The advent of shorter product cycles in an increasingly globalized economy raises troubling questions about the possible role of cumulative lifestyle stress (the ‘stress exposome’) on human psychological characteristics relevant to economic innovation. In particular, the exploding incidence of metabolic disease in advanced industrial societies — and the chronic metabolic stress implied therein — is of particular concern.

Recent findings showing that epigenetic marks from stressful events can reduce the threshold for subsequent stress insults, including in future generations, complicate this picture [1,2]. Epigenetic mechanisms are clearly implicated in such enduring effects, but although exposure to stress is associated with a number of psychiatric disorders little is known about the epigenetic mechanisms that underlie either the stress response itself or a subject’s resilience to its effects.

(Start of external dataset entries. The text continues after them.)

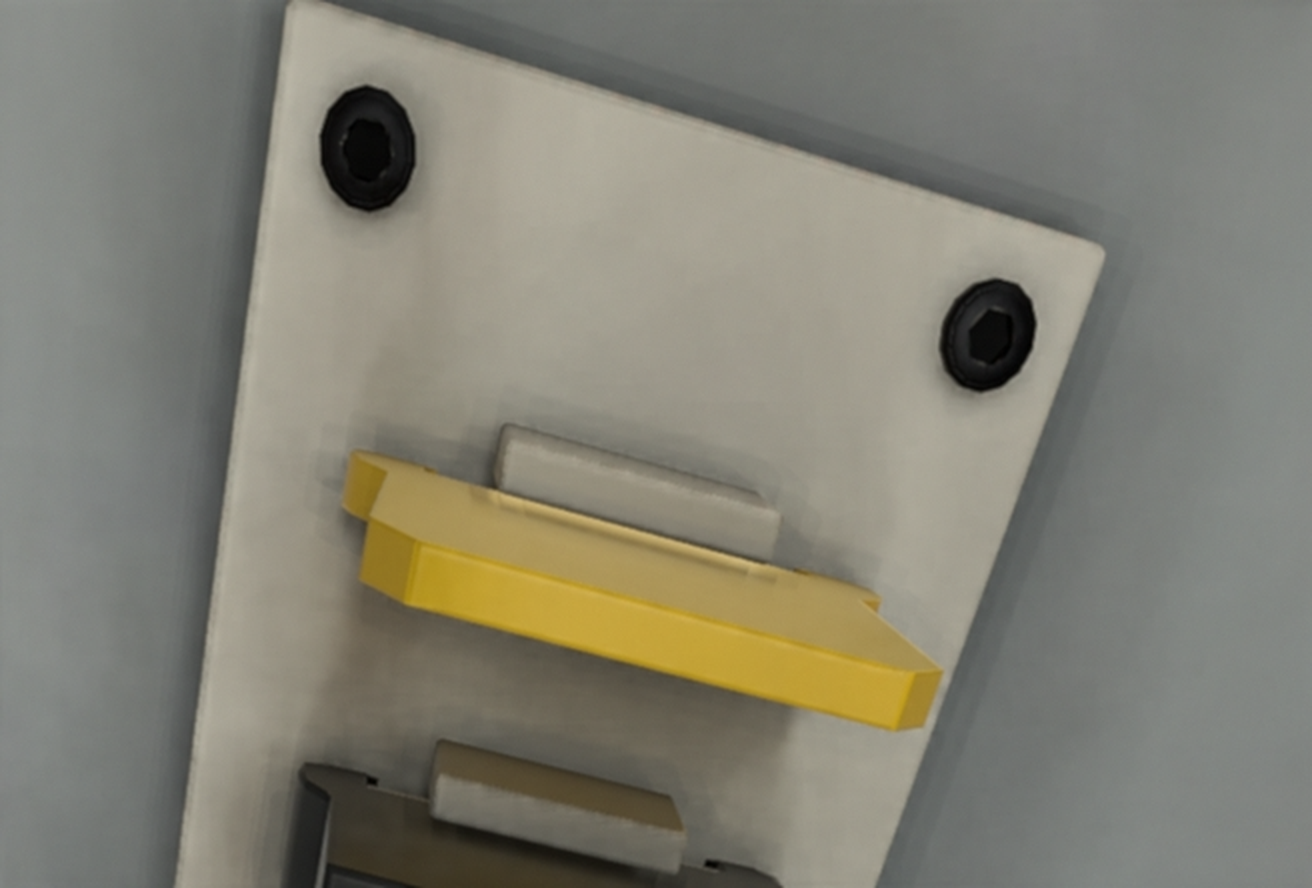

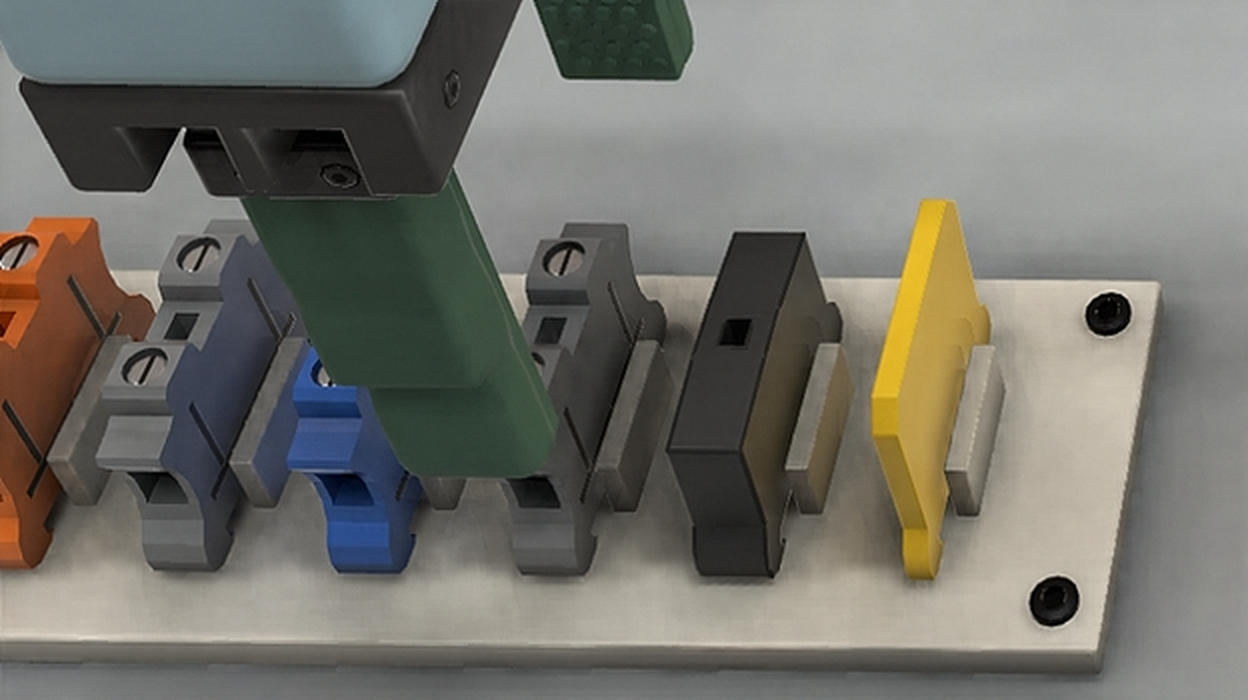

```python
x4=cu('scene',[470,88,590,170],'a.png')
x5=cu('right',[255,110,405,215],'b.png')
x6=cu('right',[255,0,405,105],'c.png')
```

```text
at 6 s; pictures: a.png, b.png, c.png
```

Cognition, Affect and Innovation

The role of personality in innovation is a subject of growing interest [3]. A recently developed inventory (eSAIL) measures psychometric constructs that have been linked to innovation, adoption of innovation, entrepreneurship and regional success in creating ‘new economy’ jobs [4-6]. In one study CEOs of small companies (less than 100 employees), for example, scored well above population averages on agency and positivity sub-scales of the eSAIL [5]. Interestingly, using the eSAIL and other relevant scales, one recent report shows that self-reported perceived chronic stress [7] is associated with statistically significant deficits in agency, abstract construal, RD (a construct previously linked to innovation) and theory of mind [8]. Stress also appears to be associated with higher apathy scores. One might expect the effects on apathy and agency scores to be reciprocal, even though the items used to measure the two constructs are quite different [9]. The stress study demonstrated that this was, in fact, the case. Stress may affect core circuits in the medial prefrontal complex that sub serve theory-of-mind functions [10], level of construal [11] and reward valence assessment [12], among others. All three of these functions appear to have been significantly impacted by chronic stress in the study cited above [8].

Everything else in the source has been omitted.